Vibration-based structural health monitoring (SHM) focusing on changes in vibration characteristics has been studied to improve the efficiency of bridge maintenance and management. Particularly in long-term SHM, which tracks changes in vibration characteristics over a long period of time, attracts attention as a practical bridge SHM method. However, in the long-term bridge SHM seasonal, changes in temperature, traffic, etc. will affect vibration characteristics of bridges. Therefore, it is worth investigating the influence of temperature changes to damage detection of bridges in terms of a long-term bridge SHM. This study investigates influences of temperature changes to vibration characteristics of bridge through a laboratory moving vehicle experiment on a model bridge with artificial damage.
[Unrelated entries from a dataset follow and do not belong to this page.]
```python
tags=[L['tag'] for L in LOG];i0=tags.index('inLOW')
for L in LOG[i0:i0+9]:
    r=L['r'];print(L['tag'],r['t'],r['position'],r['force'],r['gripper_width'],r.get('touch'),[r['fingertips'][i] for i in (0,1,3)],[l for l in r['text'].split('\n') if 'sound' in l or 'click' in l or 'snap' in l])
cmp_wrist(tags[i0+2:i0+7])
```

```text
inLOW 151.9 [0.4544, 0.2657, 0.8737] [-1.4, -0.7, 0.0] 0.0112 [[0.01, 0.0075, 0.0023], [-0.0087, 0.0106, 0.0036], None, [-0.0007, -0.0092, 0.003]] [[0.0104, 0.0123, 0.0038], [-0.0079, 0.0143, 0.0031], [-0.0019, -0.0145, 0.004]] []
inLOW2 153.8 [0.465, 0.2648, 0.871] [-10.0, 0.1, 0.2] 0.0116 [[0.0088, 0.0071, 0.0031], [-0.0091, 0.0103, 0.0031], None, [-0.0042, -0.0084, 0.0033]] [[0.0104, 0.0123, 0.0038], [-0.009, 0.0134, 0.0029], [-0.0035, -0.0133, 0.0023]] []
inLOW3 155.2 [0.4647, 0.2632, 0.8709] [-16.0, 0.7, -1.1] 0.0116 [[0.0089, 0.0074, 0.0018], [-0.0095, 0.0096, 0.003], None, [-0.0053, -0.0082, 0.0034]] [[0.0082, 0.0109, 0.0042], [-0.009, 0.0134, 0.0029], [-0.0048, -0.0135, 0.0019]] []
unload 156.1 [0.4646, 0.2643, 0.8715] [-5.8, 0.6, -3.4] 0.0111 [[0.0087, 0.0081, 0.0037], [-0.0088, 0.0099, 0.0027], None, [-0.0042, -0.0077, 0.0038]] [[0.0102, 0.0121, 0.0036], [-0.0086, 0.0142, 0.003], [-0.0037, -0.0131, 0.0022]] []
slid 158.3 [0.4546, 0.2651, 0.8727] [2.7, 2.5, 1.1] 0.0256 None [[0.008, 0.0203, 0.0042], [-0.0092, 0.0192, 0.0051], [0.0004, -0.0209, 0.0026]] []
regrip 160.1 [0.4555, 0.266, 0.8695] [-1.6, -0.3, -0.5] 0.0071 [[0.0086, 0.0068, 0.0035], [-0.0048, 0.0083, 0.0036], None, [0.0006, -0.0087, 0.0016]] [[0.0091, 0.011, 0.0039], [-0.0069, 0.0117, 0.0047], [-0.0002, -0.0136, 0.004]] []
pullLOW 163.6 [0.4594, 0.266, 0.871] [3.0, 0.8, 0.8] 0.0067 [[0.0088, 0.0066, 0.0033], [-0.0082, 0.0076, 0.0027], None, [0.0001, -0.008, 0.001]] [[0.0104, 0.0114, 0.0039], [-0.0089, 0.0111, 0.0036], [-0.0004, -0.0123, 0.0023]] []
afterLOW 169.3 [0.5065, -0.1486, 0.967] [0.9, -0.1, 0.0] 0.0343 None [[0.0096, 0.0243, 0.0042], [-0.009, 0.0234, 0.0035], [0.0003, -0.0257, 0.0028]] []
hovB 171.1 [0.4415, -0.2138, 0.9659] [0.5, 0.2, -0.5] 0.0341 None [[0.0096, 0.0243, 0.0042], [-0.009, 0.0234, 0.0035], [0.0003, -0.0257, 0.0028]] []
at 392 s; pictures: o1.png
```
As a novel damage sensitive feature (DSF) instead of conventional modal parameters such as frequency, mode shapes and damping ratios, posterior distribution of the system matrix of a multi-dimensional state space model is investigated. The reason for using the novel DSF is to reduce burdens to decide the sensitive vibration mode against damage. The posterior probability distribution of the system matrix is then identified by means of Bayesian inference, and is used for estimating Bayes factor (BF) in terms of a Bayesian anomaly detection. Observations demonstrated that the influence of temperature changes to BF was weaker than that of artificial damage. Moreover, the effect of temperature on BF was relatively smaller than its effect on frequency because the reference feature for BF was extracted from data set of healthy condition with different temperature.